Омелько все улыбался.

— Шибко струхнул?

— Вишь, соловый как пузом носит: ровно мехами.

Омелько пожал плечом: конечно, мол, струхнул, да это ничего.

— Здорово ты его водил. Прямо в мыло вогнал немца. Ай да Омеля, вот это Омеля! Уж колбасник-то, небось, на тебя всю ленту попалил, а ты вон как из воды. А чего же упал-то? Конь споткнулся?

И тут Омелько Лобань впервые открыл рот:

— Не-е-е! Конь справный. Просто обманул я его. Вижу, прицепился, будто шмель, ну, значит, кончать пора. Свистнул своему «Кубарю», он и лег. Обученный он у меня по-запорожскому. Мои предки на Сечи жили…

Вокруг грохнул хохот.

— Винтовки не было, — блеснул Лобань глазами. — Я бы его снял вместе с самолетом.

И все поверили. На районных состязаниях Осоавиахима Лобань занял первое место по стрельбе и рубке лозы. И тут его обступили доярки: они все словно влюбились в Омельку и теперь уже кричали ему без обычных подтруниваний:

— Приходи нынче, Омеля. Гармониста позовем, я только тебя в кавалеры выбирать буду.

— За такого хоть сейчас замуж. Хочешь, поцелую?

— У, нужна ему корявая! Он меня возьмет.

Подъехал Веревкин. Он пожал Лобаню руку, поблагодарил за то, что отвел беду от всей колонны. Потом, когда уже гурты тронулись дальше, подумал: «Вот пригоним скот, Омельку возьмут в армию. Если его не убьют на фронте, вернется с Золотой Звездой».

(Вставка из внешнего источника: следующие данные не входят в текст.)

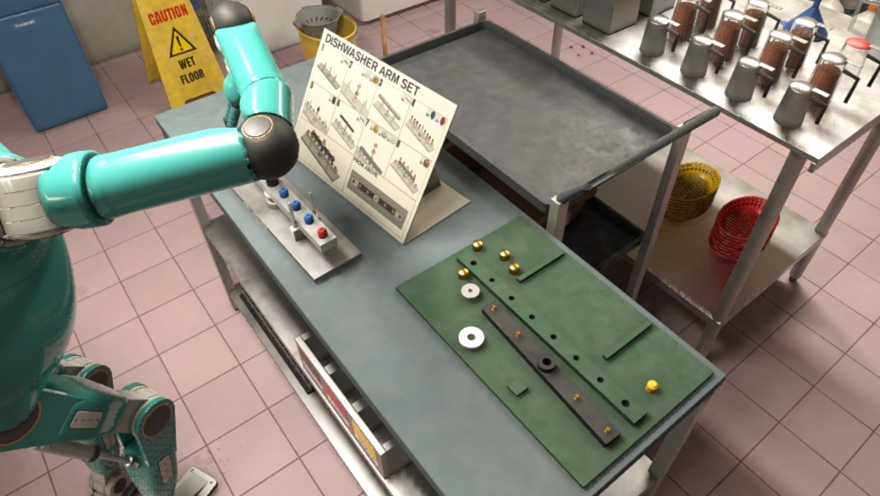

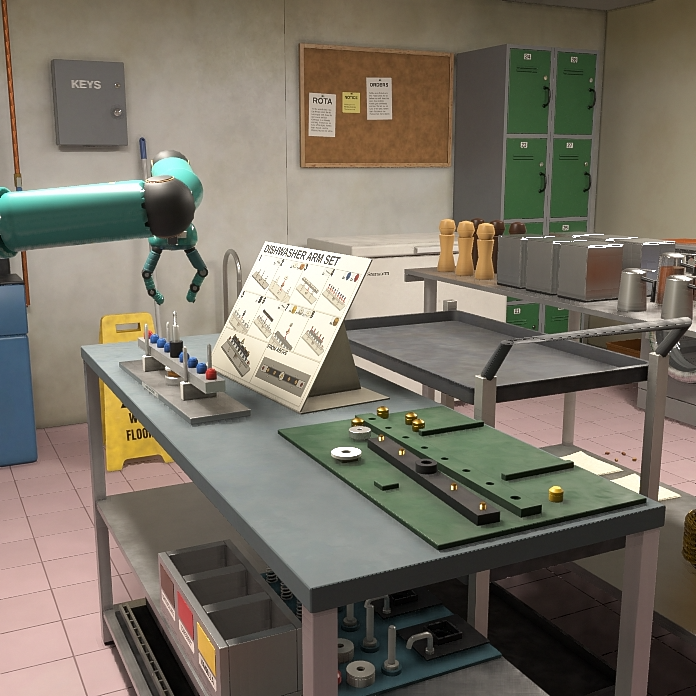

Однако случай с Лобанем произвел на табор угнетающее впечатление. Люди убедились, что руки у врага длинные. Ночью женщины шикали на тех, кто закуривал; «юнкерсы» могут заметить цыгарку.

XIII

В следующие дни стало еще тревожней. Шепотом передавали, что немецкая танковая армия снова прорвала фронт, быстро движется сюда, а «юнкерсы» сильно бомбят тылы. При переходе через железную дорогу херсонцы увидели разбитый вокзал, сожженные пакгаузы, а на путях составы войск, танков, орудий, спешно направлявшихся к фронту.

Под вечер впереди показалось небольшое местечко, кирпичная труба какого-то заводика, синий лесок. И внезапно близ этого леска вспыхнула глухая винтовочная перестрелка, заговорили автоматы. Колонна остановилась, никто не знал, что происходит. Степь лежала безлюдная в закатном блеске солнца, белели ковыли, полынь у сурчины, да вдалеке темнело круглое озеро, обросшее камышом и похожее на огромный бычий глаз в ресницах.